Por Juan Giglio
Eduardo Aliverti, un chupamedias gubernamental recalcitrante
que proviene del Partido Comunista Argentino, acaba de vomitar su artículo
mañanero en el “Boletín Oficial”, Página 12, expresando, más bien agitando,
preocupación, debido al quiebre producido dentro del Frente de Todos luego de la
votación parlamentaria del acuerdo con el FMI.
Si el Senado no produce una sorpresa mayúscula, en la
madrugada del viernes pasado debió comenzar a despejarse el camino para marchar
a efectividades conducentes y no hacia un limbo interminable. Pero, en
lugar de eso, pareciera irse en dirección exactamente contraria a partir del
lamentable espectáculo desde la interna del Frente de Todos. ¿Qué es esto? ¿Una
carrera para ver quién corre más por izquierda o quién se defiende mejor de no
quedar pegado a la derecha?
Aliverti tiene razones para preocuparse, ya que él, junto a
otros plumíferos “nacionales y populares” -como Silvestre, Víctor Hugo, Navarro,
etc.- se ha enriquecido, no por el éxito editorial de Página 12 y otros
pasquines para los que escribe, sino mediante el cobro de una parte importante de la pauta oficial, que va a parar a los
bolsillos de quienes sostienen, periodísticamente hablando, el “relato” del que
hoy por hoy podríamos denominar Frente de Pocos.
Por esa razón, el personaje en cuestión continúa diciendo,
que El FdT sale muy afectado de esta circunstancia, si es que no roto. El
Gobierno como tal, al menos en el corto plazo, habría que ver. Hay pases de
factura inacabables. Resentimientos extremos. Entre sus líneas hablan nada más
que para suturar o profundizar heridas, y nunca para proyectar ese modelo de
gestión que determine cuáles son los aliados y quiénes el enemigo…
Más allá del miedo a dejar de ser uno
de los periodistas mejores pagos del país, con su verborragia, este personaje siniestro pinta muy bien la situación en la que quedó la alianza gubernamental. Quienes gobiernan, no
solo han sido fracturados, por la crisis económica, de la cual
ninguna de sus fracciones sabe cómo salir, sino por la guerra. ¡Cada una de las
bandas del FdT se alinean detrás de las diferentes potencias que están
metidas en una feroz contienda, que de comercial tiende a
convertirse en guerra clásica!
…esto es literalmente así: créase o no, las fracciones
del FdT proceden como si las demás no contaran; repartieron las áreas, los
ministerios, las secretarías, las subsecretarías, con un sentido horizontal de
cada quien haciendo y diciendo lo que se le ocurra. No hay la mínima e
imprescindible autoridad de verticalismo, de modo que el Gobierno más se parece
a una asamblea de tardía adolescencia universitaria o a un foro de fraseólogos
a la bartola). (Aliverti dixit, Página 12, 14 de marzo)

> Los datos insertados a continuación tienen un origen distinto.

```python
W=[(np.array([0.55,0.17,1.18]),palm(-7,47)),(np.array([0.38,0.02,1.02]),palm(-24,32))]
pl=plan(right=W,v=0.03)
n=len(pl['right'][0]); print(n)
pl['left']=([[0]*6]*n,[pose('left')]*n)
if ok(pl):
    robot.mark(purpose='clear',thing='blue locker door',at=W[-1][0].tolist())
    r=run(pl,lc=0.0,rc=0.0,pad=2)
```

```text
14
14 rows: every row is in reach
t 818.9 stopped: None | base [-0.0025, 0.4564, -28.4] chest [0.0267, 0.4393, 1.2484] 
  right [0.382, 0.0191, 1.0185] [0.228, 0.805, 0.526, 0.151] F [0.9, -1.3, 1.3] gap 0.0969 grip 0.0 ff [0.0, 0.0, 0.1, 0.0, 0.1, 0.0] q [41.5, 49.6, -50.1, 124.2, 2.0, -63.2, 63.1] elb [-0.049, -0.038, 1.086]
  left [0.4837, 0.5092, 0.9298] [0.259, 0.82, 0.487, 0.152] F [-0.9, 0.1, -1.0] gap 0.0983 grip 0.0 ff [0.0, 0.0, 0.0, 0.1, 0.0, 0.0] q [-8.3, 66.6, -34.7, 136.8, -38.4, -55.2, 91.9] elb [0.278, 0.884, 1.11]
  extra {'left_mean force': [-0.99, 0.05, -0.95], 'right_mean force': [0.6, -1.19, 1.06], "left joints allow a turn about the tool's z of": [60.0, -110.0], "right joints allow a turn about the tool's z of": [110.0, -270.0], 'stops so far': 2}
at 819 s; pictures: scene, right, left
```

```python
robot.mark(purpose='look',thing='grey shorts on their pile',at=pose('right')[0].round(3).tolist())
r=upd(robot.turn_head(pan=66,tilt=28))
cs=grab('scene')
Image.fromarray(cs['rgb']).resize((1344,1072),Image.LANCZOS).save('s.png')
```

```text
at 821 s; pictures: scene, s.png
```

¿Qué mejor definición que esta última, vertida por alguien
que no puede ser sospechado de “trosko”? La izquierda revolucionaria debe aprovechar esta situación, impulsando decididamente la lucha contra el
ajuste, que se profundizará con el pacto con el FMI, llamando a organizar los combates
que se vienen a través de asambleas de base y organismos que desborden los
podridos “cuerpos orgánicos” de la burocracia sindical, jugada con todo a
sostener el plan del gobierno.
La izquierda tiene que asumir esta caracterización, asumiendo además que la oposición patronal está tan mal como el oficialismo, ya que está metida en una feroz disputa por las candidaturas para las presidenciales de 2023. Por eso, luego de las marchas contra el FMI, que ayudaron a unir a quienes levantamos las banderas rojas del Socialismo, las organizaciones que las convocaron deberíamos impulsar la construcción de un Centro Coordinador de la Resistencia para ir preparando el nuevo Argentinazo que reclaman las circunstancias.